Читаем Зигфрид полностью

— Что вы все — «не подведи», «не подведи»… — сказала кормилица. — Кого не подвести-то?

— Вот непонятливая… Поставь там ширму, что ли… Чтобы не стыдились. Понимаешь? Видишь, она стыдится и робеет… Чтобы сумела это самое…

— Что-то вы чудное руками показываете, господин, не пойму я…

— Вот ведь дурища… Вот у тебя, к примеру, муж был, так и дети получились… Получились дети, пошло молоко… Вот ты и пошла в кормилицы… А дочка еще молодая, так ты ей по-хорошему… это самое… Ладно?

— Что вы, господин, все ее за младенца считаете? — рассердилась кормилица. — Не извольте беспокоиться, все будет хорошо…

Кормилица крикнула молодым:

— Барин! Барышня! Извольте ложиться почивать!

Коскэнд, погруженный в беспокойные мысли о предстоящей погоне за Куни и Гендиро, сидел, скрестив руки, на постели. Лечь Берта не могла, поэтому сидела рядом.

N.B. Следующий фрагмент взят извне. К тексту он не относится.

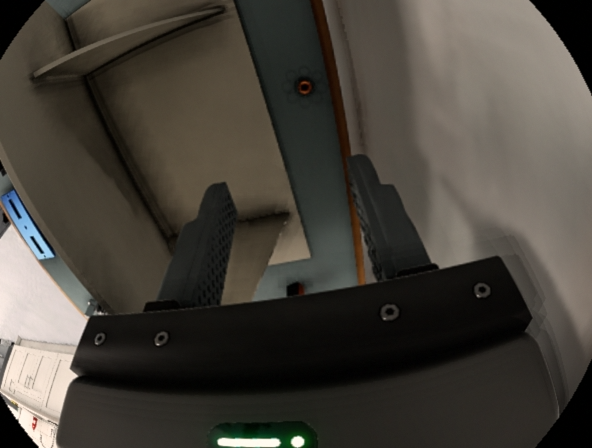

— Приятной вам ночи, барин и барышня, — сказала кормилица. — Барышня, вы не забыли, что я вам давеча говорила?

— Ложитесь, пожалуйста, — стесненно проговорила Берта, — обращаясь к Коскэнду.

— Нет-нет, — сказал Коскэнд, — мне еще надо кое о чем подумать немного… А вы не стесняйтесь, ложитесь и спите.

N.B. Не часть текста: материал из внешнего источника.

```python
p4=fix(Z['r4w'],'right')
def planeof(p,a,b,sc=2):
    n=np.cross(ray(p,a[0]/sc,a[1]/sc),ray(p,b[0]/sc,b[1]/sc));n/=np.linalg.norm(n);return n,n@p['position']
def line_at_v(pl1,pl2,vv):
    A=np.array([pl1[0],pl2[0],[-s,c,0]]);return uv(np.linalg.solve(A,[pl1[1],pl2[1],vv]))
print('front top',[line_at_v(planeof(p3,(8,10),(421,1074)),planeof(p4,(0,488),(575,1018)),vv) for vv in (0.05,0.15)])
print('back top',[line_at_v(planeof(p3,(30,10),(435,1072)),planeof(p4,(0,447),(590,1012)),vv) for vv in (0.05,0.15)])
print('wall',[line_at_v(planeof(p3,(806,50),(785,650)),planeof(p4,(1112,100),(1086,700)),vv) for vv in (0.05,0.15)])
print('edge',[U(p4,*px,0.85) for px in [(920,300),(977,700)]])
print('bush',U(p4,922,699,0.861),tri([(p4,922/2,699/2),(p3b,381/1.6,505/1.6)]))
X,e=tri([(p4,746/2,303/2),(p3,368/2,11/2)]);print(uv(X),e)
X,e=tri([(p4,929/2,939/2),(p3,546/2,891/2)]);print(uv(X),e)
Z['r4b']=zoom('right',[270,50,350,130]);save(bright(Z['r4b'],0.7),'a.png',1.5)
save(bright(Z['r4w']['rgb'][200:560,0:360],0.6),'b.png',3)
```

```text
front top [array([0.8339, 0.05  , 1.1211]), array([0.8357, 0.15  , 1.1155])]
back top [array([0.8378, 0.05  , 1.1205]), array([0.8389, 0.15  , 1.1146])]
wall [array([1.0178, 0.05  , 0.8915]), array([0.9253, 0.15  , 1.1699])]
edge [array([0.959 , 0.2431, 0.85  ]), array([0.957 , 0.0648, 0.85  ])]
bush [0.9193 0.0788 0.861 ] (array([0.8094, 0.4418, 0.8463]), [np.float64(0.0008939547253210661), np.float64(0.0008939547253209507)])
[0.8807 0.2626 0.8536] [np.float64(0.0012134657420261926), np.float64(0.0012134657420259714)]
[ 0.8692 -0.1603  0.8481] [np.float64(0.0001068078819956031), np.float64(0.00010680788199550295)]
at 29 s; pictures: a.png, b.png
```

— Бабка! — жалобно позвала Берта. — Пойди сюда!

— Чего изволите? — спросила кормилица.

— Барин не ложится… — Берта запнулась.

— Вы бы легли, барин, а то барышня лечь не может…

— Сейчас ложусь, — сказал Коскэнд. — Не беспокойтесь, не обращайте на меня внимания.

— Очень уж вы серьезные, — проворчала кормилица, — стесняетесь все… Спокойной ночи.

— Вы бы хоть немного прилегли, — попросила Берта.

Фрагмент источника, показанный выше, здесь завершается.